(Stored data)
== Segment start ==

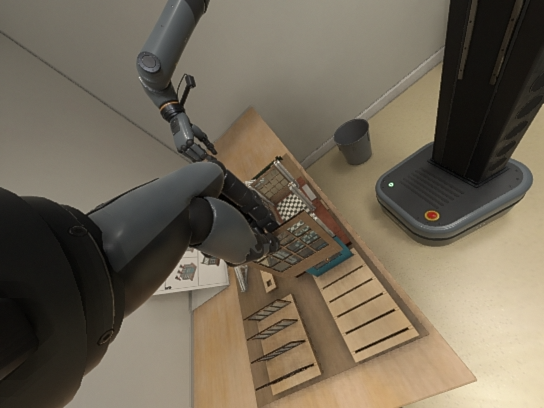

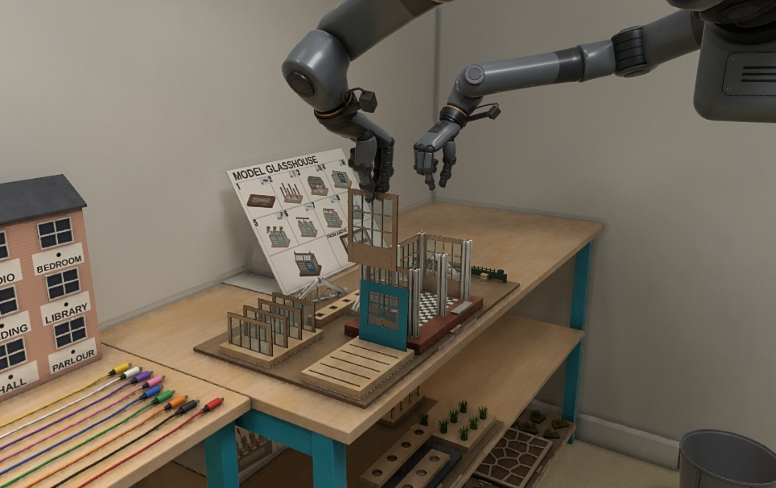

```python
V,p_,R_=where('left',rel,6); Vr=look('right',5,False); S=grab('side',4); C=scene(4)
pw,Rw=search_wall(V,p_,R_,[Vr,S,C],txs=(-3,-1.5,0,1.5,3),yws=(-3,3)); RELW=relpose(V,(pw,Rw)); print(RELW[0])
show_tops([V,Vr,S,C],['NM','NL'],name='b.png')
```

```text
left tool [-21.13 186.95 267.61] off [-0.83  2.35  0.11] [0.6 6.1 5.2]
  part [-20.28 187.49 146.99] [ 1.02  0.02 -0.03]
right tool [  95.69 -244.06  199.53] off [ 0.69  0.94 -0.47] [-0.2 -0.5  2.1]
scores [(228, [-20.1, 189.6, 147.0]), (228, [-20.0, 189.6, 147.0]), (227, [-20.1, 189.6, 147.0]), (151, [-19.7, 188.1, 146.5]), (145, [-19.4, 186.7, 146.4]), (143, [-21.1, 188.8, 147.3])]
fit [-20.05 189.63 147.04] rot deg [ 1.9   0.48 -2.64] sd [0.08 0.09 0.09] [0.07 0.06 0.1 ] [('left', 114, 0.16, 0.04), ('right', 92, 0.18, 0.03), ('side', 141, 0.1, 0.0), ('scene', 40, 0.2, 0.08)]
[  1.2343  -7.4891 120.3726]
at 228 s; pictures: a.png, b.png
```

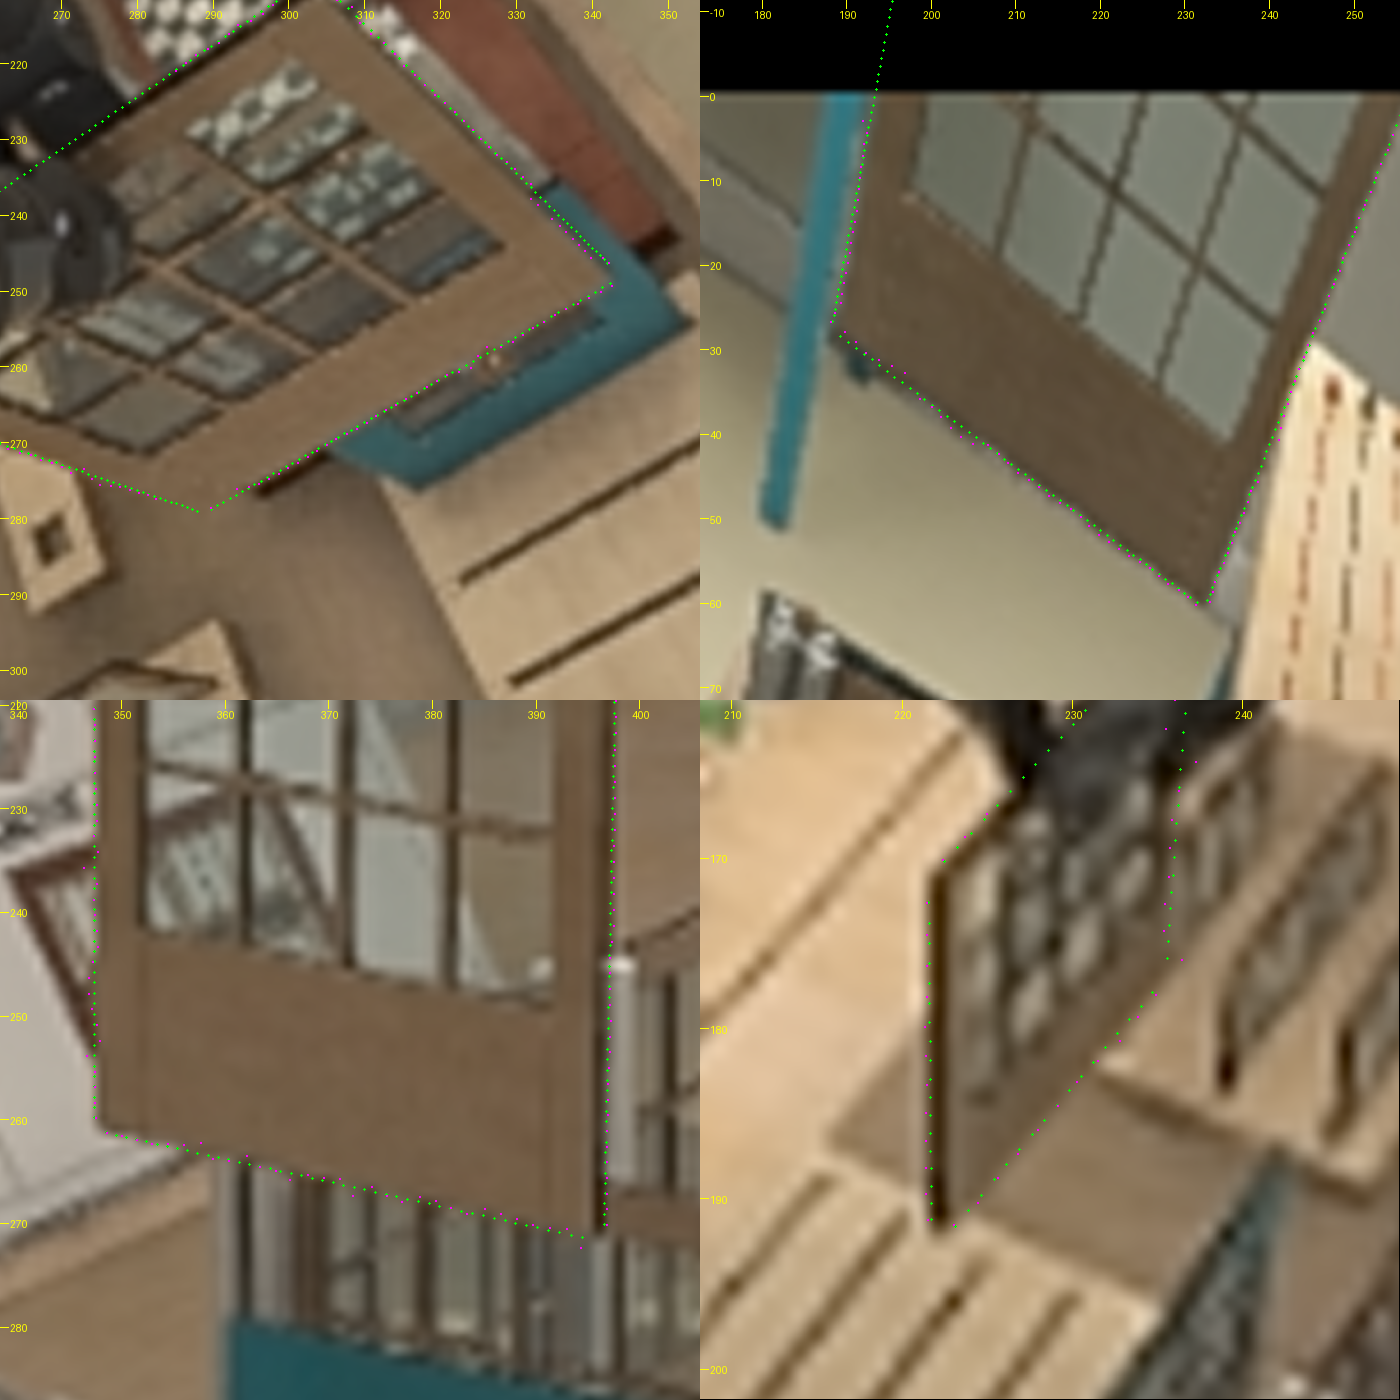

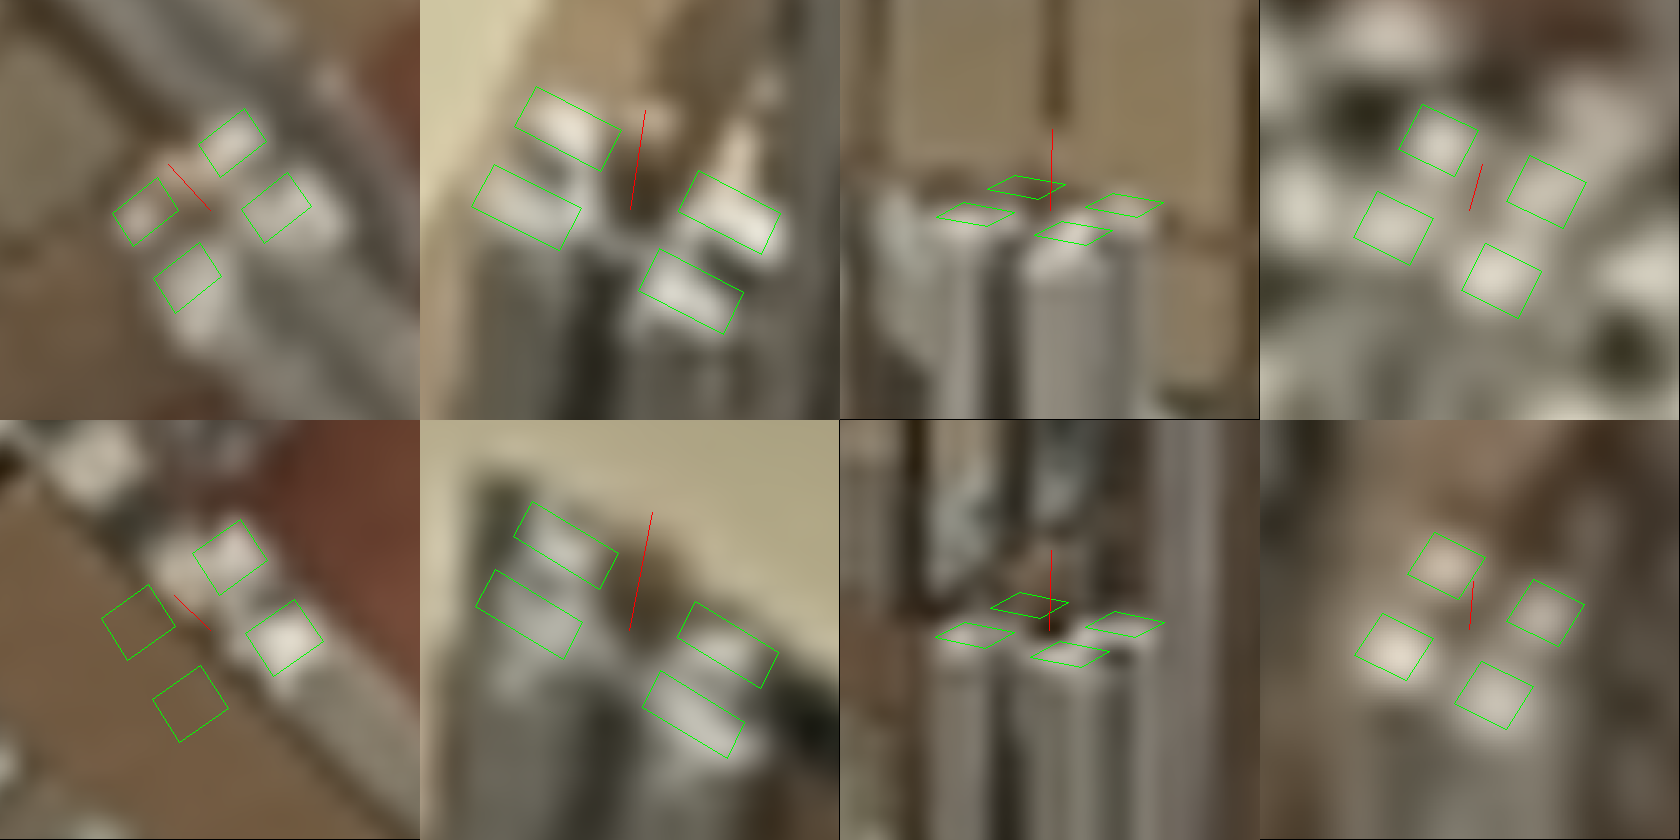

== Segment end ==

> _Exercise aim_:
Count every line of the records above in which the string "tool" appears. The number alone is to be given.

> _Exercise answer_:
2